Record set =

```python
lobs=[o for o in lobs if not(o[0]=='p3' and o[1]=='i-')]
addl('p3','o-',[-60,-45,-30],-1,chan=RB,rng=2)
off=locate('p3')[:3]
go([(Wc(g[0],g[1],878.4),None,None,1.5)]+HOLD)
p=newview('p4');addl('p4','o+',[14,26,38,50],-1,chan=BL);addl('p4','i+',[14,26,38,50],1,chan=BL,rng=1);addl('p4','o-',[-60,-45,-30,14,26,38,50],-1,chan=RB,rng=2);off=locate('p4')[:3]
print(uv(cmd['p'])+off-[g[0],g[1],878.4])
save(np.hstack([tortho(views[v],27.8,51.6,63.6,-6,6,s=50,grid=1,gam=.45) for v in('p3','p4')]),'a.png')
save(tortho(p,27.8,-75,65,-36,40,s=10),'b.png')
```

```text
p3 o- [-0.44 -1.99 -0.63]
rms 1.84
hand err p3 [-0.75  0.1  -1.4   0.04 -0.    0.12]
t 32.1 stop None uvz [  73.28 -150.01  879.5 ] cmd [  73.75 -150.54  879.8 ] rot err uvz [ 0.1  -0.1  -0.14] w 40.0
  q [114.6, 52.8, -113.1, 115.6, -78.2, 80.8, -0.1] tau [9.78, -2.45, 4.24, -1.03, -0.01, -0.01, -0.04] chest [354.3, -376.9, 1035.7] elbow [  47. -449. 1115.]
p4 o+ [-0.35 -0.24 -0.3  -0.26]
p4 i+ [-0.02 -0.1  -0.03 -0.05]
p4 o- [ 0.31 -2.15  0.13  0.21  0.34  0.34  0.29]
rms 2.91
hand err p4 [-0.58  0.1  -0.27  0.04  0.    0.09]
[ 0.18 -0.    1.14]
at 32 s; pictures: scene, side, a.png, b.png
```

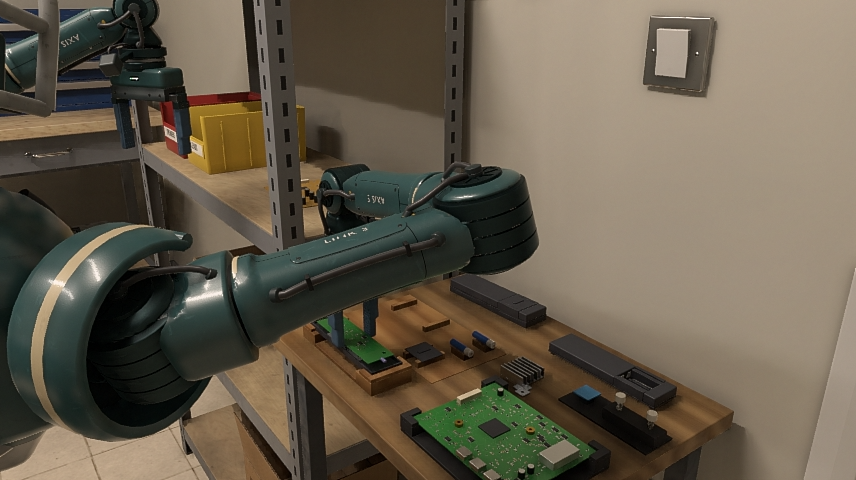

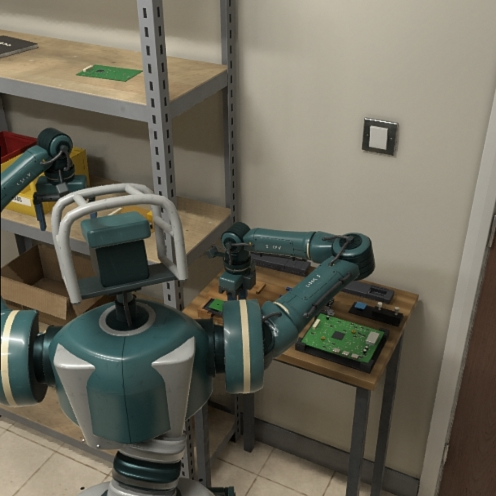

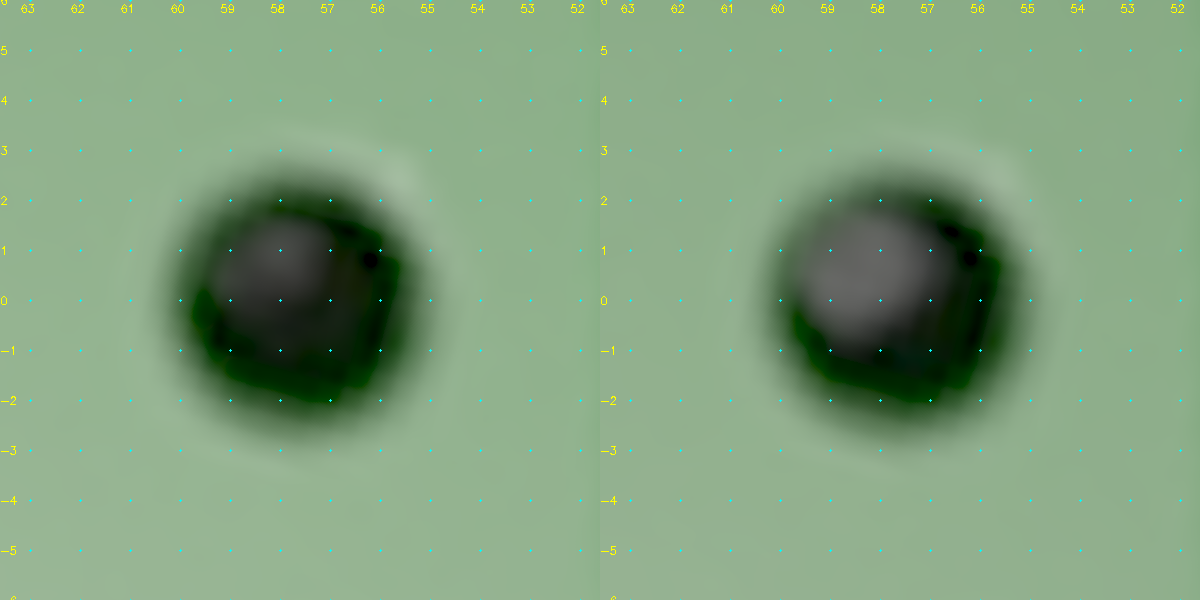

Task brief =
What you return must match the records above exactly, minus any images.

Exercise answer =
```python
lobs=[o for o in lobs if not(o[0]=='p3' and o[1]=='i-')]
addl('p3','o-',[-60,-45,-30],-1,chan=RB,rng=2)
off=locate('p3')[:3]
go([(Wc(g[0],g[1],878.4),None,None,1.5)]+HOLD)
p=newview('p4');addl('p4','o+',[14,26,38,50],-1,chan=BL);addl('p4','i+',[14,26,38,50],1,chan=BL,rng=1);addl('p4','o-',[-60,-45,-30,14,26,38,50],-1,chan=RB,rng=2);off=locate('p4')[:3]
print(uv(cmd['p'])+off-[g[0],g[1],878.4])
save(np.hstack([tortho(views[v],27.8,51.6,63.6,-6,6,s=50,grid=1,gam=.45) for v in('p3','p4')]),'a.png')
save(tortho(p,27.8,-75,65,-36,40,s=10),'b.png')
```

```text
p3 o- [-0.44 -1.99 -0.63]
rms 1.84
hand err p3 [-0.75  0.1  -1.4   0.04 -0.    0.12]
t 32.1 stop None uvz [  73.28 -150.01  879.5 ] cmd [  73.75 -150.54  879.8 ] rot err uvz [ 0.1  -0.1  -0.14] w 40.0
  q [114.6, 52.8, -113.1, 115.6, -78.2, 80.8, -0.1] tau [9.78, -2.45, 4.24, -1.03, -0.01, -0.01, -0.04] chest [354.3, -376.9, 1035.7] elbow [  47. -449. 1115.]
p4 o+ [-0.35 -0.24 -0.3  -0.26]
p4 i+ [-0.02 -0.1  -0.03 -0.05]
p4 o- [ 0.31 -2.15  0.13  0.21  0.34  0.34  0.29]
rms 2.91
hand err p4 [-0.58  0.1  -0.27  0.04  0.    0.09]
[ 0.18 -0.    1.14]
at 32 s; pictures: scene, side, a.png, b.png
```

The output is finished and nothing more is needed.